First Sentences

“On a typical Thursday afternoon, before the crisis, before the collapse, before hyperinflation, before the bottom dropped out from under the price of oil, before the bolivar was worthless, before your whole monthly salary went to buy a chicken and then just half a chicken and then some chicken parts, before cash disappeared, before everyone left, before the refugees, before doctors and nurses and engineers and managers and workers with skills and time on the job started leaving the country, before the stampede to the exits, before all of that; simply put, before—on a typical Thursday afternoon there would have been three or four operators watching the computer screens in the central control in Caracas that monitored the electrical grid for all of Venezuela.” William Neumann, Things Are Never So Bad They Can’t Get Worse: Inside the Collapse of Venezuela.

“It’s hard to know, ever, where a story begins.” Jennifer Haigh, Mercy Street.

“Seventeen seventy-six was a year of momentous events, not just in retrospect but in the eyes of those who lived through them.” Benjamin M. Friedman, Religion and the Rise of Capitalism.

“In early times, say the Icelandic chronicles, men from the Western Islands came to live in this country, and when they departed, left behind them crosses, bells, and other objects used in the practice of sorcery.” Halldór Laxness, Independent People.

“In Iceland, it’s considered bad luck to start a new job on a Monday.” Eliza Reid, Secrets of the Sprakkar: Iceland’s Extraordinary Women and How They Are Changing the World.

“She hears him long before she sees him.” Eva Björg Ægisdóttir, The Creak on the Stairs.

“Rose was in existential distress that fateful winter when her would-be earthly master, Robert Martin, passed away.” Tiya Miles, All That She Carried: The Journey of Ashley’s Sack, a Black Family Keepsake.

“It is never easy to move to a new country, but in truth I was happy to be away from New York.” Katie Kitamura, Intimacies.

“In 1799, the year of the Rosetta Stone’s discovery, Egypt was a sweltering, impoverished back water.” Edward Dolnick, The Writing of the Gods: The Race to Decode the Rosetta Stone.

“The red stain was like a scream in the silence.” Ragnar Jónasson, Snowblind. (translated by Quentin Bates.)

“John Kieran created the public Moe Berg.” Nicholas Dawidoff, The Catcher Was a Spy: The Mysterious Life of Moe Berg.
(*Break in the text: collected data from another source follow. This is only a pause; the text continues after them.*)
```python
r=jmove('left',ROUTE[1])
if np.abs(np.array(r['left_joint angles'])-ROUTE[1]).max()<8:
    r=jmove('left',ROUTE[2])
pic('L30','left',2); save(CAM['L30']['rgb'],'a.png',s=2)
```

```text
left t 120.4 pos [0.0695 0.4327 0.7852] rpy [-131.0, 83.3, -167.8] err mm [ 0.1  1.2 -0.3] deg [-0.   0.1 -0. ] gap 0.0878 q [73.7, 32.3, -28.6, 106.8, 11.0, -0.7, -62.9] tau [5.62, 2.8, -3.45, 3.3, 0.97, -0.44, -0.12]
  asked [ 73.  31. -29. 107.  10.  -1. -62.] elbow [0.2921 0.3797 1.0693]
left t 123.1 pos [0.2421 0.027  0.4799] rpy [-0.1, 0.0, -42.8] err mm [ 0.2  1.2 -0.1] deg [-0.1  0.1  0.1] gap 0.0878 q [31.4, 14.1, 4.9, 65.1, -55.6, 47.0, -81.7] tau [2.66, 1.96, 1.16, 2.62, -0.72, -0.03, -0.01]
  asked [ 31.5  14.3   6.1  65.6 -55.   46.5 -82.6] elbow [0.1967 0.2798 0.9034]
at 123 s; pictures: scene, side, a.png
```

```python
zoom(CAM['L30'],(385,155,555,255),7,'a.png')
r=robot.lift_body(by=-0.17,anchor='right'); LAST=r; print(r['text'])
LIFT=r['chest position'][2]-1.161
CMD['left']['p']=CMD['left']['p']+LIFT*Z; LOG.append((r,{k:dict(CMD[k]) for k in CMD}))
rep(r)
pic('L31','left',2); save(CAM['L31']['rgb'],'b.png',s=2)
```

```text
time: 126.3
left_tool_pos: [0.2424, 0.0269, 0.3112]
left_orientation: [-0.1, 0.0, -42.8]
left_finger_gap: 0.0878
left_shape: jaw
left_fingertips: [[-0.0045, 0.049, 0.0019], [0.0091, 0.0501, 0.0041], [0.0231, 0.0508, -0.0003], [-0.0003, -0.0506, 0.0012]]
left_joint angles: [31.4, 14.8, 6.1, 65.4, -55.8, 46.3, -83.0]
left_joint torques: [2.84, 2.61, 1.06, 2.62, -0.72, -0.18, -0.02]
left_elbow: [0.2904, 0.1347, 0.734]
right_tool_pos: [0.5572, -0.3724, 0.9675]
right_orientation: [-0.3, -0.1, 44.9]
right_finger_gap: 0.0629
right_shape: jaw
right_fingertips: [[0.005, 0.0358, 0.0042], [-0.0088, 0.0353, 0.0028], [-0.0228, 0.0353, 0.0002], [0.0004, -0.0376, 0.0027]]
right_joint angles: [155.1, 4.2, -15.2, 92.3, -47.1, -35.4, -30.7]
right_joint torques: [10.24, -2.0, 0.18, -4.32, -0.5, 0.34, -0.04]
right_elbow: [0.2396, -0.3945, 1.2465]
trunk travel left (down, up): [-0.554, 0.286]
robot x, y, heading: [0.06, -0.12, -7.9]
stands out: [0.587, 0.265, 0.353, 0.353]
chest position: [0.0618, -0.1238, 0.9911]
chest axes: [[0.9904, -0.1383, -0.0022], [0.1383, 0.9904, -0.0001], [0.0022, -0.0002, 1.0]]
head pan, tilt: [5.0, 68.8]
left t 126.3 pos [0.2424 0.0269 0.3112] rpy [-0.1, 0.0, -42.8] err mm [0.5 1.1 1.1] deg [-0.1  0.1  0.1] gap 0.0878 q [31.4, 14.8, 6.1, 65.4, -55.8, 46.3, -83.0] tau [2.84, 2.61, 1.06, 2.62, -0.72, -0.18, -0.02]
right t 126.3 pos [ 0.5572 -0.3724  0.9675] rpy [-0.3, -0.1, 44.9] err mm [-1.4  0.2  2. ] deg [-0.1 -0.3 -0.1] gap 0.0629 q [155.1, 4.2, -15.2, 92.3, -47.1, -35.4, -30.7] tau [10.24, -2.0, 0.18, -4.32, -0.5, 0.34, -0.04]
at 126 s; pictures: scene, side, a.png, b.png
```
“There was a time, it says in books, that the Icelandic people had only one national treasure: a bell.” Halldór Laxness, Iceland’s Bell.

First Sentences

“The killer came by streetcar.” David Zucchino, Wilmington’s Lie: The Murderous Coup of 1898 and the Rise of White Supremacy.

“From across the aisle Harry Bosch looked into his partner’s cubicle and watched him conduct his daily ritual of straightening the corners on his stacks of files, clearing the paperwork from the center of his desk and finally placed his rinsed-out coffee cup in a desk drawer.” Michael Connelly, Nine Dragons.

“Let’s look beneath the ice-chipped surface of a fish counter at a Whole Foods in New York City.” Benjamin Lorr, The Secret Life of Groceries: The Dark Miracle of the American Supermarket.

“It all started one afternoon early in May when I came out of the House of Commons with Tommy Deloraine.” John Buchan, The Power-House.

“Imagine an archaeologist, thousands of years from now, whose trowel clangs against something solid.” Edward Dolnick, The Writing of the Gods: The Race to Decode the Rosetta Stone.

“He no longer feels cold; instead, a curious heat is spreading through his veins.” Arnaldur Indridason, Strange Shores.

“The Headquarters Building at the Central Intelligence Agency in Langley, Virginia, is a grim maze of identical corridors flanked by blank, color-coded office doors that are always shut tight.” Nicholas Dawidoff, The Catcher Was a Spy: The Mysterious Life of Moe Berg.

“On the first Monday in March 1901, in the early evening when the sound of sleigh bells filled the air, a student unexpectedly knocked at my door.” Lauren Belfer, City of Light.

“These are the fisherman who stand sentry over the cod stocks off the headlands of North America, the fisherman who went to sea but forgot their pencil.” Mark Kurlansky, Cod: A Biography of the Fish that Changed the World (1997).

“The last time I’d eaten at the Watergrill I sat across the table from a client who had coldly and calculatedly murdered his wife and her lover, shooting both of them in the face.” Michael Connelly, The Reversal.

“Years ago, as a medical student in Boston, I watched a senior surgeon operate on a woman.” Siddhartha Mukherjee, The Laws of Medicine: Field Notes From an Uncertain Science.

“I have no intention of explaining how the correspondence which I now offer to the public fell into my hands.” C.S. Lewis, The Screwtape Letters.

“The story of modern cancer research begins, improbably, with the sea urchin.” Sam Apple, Ravenous: Otto Warburg, the Nazis, and the Search for the Cancer-Diet Connection.